Appena più tardi vide la stanza in cui si trovavano. La tappezzeria non ne era troppo nuova, ma i mobili, date quelle scale, quel corridoio e i vestiti della madre e della sorella, sorprendentemente ricchi, tutti dello stesso legno, noce, il letto coperto di un drappo con larga frangia, in un canto un vaso enorme con alti fiori artificiali e di sopra, sulla parete, aggruppate con grande accuratezza, molte fotografie. Del lusso insomma.

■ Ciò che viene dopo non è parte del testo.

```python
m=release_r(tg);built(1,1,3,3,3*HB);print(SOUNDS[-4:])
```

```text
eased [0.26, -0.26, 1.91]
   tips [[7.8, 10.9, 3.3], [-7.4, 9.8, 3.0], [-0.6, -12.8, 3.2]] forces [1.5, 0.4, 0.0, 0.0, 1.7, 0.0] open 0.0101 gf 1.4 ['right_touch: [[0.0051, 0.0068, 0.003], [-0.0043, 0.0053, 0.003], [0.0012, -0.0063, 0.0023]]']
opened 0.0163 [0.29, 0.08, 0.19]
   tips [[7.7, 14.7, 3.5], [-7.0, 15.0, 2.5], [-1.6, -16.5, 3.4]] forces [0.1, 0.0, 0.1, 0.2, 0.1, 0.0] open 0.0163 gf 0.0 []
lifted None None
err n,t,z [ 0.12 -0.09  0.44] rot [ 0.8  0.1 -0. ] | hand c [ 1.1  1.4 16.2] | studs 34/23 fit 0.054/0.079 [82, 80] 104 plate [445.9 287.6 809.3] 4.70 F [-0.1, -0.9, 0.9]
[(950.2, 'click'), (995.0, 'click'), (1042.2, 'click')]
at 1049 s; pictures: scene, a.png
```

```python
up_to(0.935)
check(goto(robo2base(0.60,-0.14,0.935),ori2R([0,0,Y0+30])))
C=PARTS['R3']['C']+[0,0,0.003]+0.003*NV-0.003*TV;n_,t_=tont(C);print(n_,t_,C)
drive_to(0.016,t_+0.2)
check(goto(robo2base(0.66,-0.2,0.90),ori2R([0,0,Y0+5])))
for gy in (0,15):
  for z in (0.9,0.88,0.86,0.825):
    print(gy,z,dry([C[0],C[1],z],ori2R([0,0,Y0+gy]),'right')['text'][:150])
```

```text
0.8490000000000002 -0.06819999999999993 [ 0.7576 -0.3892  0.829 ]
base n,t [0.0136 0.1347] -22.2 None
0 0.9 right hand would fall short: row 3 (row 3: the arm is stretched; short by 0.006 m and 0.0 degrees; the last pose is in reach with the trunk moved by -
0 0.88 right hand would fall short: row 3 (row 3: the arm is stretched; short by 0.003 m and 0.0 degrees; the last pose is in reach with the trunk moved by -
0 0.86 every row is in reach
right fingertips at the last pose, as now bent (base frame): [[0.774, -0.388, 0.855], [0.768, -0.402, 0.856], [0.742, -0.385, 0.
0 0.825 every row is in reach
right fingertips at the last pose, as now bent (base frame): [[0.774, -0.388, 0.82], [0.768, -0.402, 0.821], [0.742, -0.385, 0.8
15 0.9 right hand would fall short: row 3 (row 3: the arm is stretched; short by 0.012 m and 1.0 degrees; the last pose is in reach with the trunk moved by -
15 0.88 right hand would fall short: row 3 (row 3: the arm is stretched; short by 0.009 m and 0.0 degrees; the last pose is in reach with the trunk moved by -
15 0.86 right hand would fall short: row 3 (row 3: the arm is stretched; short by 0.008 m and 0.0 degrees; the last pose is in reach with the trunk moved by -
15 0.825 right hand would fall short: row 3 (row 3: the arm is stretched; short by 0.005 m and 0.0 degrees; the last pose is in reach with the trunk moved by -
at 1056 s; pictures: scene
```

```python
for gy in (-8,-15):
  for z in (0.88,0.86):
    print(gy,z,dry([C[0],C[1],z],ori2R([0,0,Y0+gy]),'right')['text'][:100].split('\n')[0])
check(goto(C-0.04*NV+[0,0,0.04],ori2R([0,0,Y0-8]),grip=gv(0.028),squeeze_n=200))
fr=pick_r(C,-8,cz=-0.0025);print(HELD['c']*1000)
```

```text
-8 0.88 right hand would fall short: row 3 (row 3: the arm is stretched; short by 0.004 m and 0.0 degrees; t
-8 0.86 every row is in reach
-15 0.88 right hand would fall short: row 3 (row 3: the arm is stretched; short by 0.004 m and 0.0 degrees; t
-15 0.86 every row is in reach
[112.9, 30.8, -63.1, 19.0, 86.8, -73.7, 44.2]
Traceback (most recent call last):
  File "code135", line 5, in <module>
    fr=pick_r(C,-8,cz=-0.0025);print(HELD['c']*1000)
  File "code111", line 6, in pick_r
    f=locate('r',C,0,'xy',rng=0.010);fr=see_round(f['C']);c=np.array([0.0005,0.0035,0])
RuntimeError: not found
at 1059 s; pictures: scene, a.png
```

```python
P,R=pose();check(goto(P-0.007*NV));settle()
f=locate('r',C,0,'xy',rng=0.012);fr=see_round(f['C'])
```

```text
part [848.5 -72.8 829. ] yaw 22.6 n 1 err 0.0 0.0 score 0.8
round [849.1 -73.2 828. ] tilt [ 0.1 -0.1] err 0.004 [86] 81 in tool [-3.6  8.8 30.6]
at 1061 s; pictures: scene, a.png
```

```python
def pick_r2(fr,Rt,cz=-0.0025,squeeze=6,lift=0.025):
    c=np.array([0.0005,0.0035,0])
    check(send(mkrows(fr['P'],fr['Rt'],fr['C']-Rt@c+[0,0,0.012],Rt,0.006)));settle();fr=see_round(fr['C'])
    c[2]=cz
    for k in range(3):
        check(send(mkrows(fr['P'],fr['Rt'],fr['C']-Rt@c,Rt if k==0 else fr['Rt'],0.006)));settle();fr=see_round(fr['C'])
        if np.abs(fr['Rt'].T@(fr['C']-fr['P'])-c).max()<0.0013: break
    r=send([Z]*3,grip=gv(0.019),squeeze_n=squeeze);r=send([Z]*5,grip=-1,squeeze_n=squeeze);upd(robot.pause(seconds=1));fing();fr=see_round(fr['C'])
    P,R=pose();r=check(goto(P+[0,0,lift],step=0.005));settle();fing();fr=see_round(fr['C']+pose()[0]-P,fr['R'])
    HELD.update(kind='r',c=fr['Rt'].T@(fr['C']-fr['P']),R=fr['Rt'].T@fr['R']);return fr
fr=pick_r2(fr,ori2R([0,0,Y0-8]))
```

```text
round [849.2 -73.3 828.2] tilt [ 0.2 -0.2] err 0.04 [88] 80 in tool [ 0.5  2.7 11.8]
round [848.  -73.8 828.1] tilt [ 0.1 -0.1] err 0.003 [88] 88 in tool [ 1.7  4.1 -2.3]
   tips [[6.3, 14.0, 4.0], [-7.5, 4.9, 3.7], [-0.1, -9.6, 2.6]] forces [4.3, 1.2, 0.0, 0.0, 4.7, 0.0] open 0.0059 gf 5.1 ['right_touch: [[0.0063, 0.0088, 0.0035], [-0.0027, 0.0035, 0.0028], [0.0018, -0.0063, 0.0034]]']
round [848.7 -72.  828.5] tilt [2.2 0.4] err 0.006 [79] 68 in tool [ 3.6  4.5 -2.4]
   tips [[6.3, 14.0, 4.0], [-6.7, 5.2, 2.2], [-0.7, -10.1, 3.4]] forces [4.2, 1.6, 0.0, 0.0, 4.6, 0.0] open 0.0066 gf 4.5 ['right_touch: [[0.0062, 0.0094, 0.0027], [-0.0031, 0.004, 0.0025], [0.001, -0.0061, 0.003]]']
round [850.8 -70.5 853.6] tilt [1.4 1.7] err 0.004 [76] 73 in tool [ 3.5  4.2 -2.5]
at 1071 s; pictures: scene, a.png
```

Egli guardò le fotografie. Un vecchio che s’era fatto fotografare in posa di grand’uomo, appoggiato a un fascio di carte. Emilio sorrise. — Il mio santolo — presentò Angiolina. Un giovanotto vestito bene ma come un operaio in festa, una faccia energica, uno sguardo ardito. — Il santolo di mia sorella, — disse Angiolina, — e questo è il santolo del più giovine dei miei fratelli, — e fece vedere il ritratto di un altro giovanotto più mite e più fine dell’altro.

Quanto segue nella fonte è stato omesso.